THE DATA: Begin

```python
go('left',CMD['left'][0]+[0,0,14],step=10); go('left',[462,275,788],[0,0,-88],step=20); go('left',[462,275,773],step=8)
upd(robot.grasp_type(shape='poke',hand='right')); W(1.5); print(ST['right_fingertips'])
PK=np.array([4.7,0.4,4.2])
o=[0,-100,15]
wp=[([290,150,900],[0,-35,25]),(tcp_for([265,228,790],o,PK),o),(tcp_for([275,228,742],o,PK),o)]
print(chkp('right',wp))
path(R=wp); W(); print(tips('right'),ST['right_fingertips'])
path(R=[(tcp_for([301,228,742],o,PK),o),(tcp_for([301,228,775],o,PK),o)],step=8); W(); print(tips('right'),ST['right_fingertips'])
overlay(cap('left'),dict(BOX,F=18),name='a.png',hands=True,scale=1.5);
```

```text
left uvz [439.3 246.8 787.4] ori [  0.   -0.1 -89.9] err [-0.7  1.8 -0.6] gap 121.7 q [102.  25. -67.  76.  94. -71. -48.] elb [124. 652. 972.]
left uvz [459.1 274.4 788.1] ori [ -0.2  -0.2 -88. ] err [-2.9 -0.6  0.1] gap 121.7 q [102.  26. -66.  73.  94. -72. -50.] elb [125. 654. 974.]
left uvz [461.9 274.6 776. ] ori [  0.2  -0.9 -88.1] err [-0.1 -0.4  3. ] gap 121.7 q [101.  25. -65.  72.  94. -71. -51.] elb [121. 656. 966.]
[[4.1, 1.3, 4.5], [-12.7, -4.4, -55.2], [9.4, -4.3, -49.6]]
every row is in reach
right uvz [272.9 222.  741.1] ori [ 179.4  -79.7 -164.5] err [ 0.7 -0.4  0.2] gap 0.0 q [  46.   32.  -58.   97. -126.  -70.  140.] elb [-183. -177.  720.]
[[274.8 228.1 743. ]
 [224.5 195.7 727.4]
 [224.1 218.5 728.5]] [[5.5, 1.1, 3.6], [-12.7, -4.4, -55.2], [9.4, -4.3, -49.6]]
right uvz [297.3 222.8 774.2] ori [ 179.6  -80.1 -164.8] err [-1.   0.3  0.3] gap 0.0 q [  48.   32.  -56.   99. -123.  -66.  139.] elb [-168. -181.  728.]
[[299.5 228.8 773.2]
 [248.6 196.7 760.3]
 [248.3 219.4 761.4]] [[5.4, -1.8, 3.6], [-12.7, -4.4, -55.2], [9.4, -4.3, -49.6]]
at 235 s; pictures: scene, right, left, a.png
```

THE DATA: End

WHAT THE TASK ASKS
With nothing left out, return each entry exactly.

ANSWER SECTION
```python
go('left',CMD['left'][0]+[0,0,14],step=10); go('left',[462,275,788],[0,0,-88],step=20); go('left',[462,275,773],step=8)
upd(robot.grasp_type(shape='poke',hand='right')); W(1.5); print(ST['right_fingertips'])
PK=np.array([4.7,0.4,4.2])
o=[0,-100,15]
wp=[([290,150,900],[0,-35,25]),(tcp_for([265,228,790],o,PK),o),(tcp_for([275,228,742],o,PK),o)]
print(chkp('right',wp))
path(R=wp); W(); print(tips('right'),ST['right_fingertips'])
path(R=[(tcp_for([301,228,742],o,PK),o),(tcp_for([301,228,775],o,PK),o)],step=8); W(); print(tips('right'),ST['right_fingertips'])
overlay(cap('left'),dict(BOX,F=18),name='a.png',hands=True,scale=1.5);
```

```text
left uvz [439.3 246.8 787.4] ori [  0.   -0.1 -89.9] err [-0.7  1.8 -0.6] gap 121.7 q [102.  25. -67.  76.  94. -71. -48.] elb [124. 652. 972.]
left uvz [459.1 274.4 788.1] ori [ -0.2  -0.2 -88. ] err [-2.9 -0.6  0.1] gap 121.7 q [102.  26. -66.  73.  94. -72. -50.] elb [125. 654. 974.]
left uvz [461.9 274.6 776. ] ori [  0.2  -0.9 -88.1] err [-0.1 -0.4  3. ] gap 121.7 q [101.  25. -65.  72.  94. -71. -51.] elb [121. 656. 966.]
[[4.1, 1.3, 4.5], [-12.7, -4.4, -55.2], [9.4, -4.3, -49.6]]
every row is in reach
right uvz [272.9 222.  741.1] ori [ 179.4  -79.7 -164.5] err [ 0.7 -0.4  0.2] gap 0.0 q [  46.   32.  -58.   97. -126.  -70.  140.] elb [-183. -177.  720.]
[[274.8 228.1 743. ]
 [224.5 195.7 727.4]
 [224.1 218.5 728.5]] [[5.5, 1.1, 3.6], [-12.7, -4.4, -55.2], [9.4, -4.3, -49.6]]
right uvz [297.3 222.8 774.2] ori [ 179.6  -80.1 -164.8] err [-1.   0.3  0.3] gap 0.0 q [  48.   32.  -56.   99. -123.  -66.  139.] elb [-168. -181.  728.]
[[299.5 228.8 773.2]
 [248.6 196.7 760.3]
 [248.3 219.4 761.4]] [[5.4, -1.8, 3.6], [-12.7, -4.4, -55.2], [9.4, -4.3, -49.6]]
at 235 s; pictures: scene, right, left, a.png
```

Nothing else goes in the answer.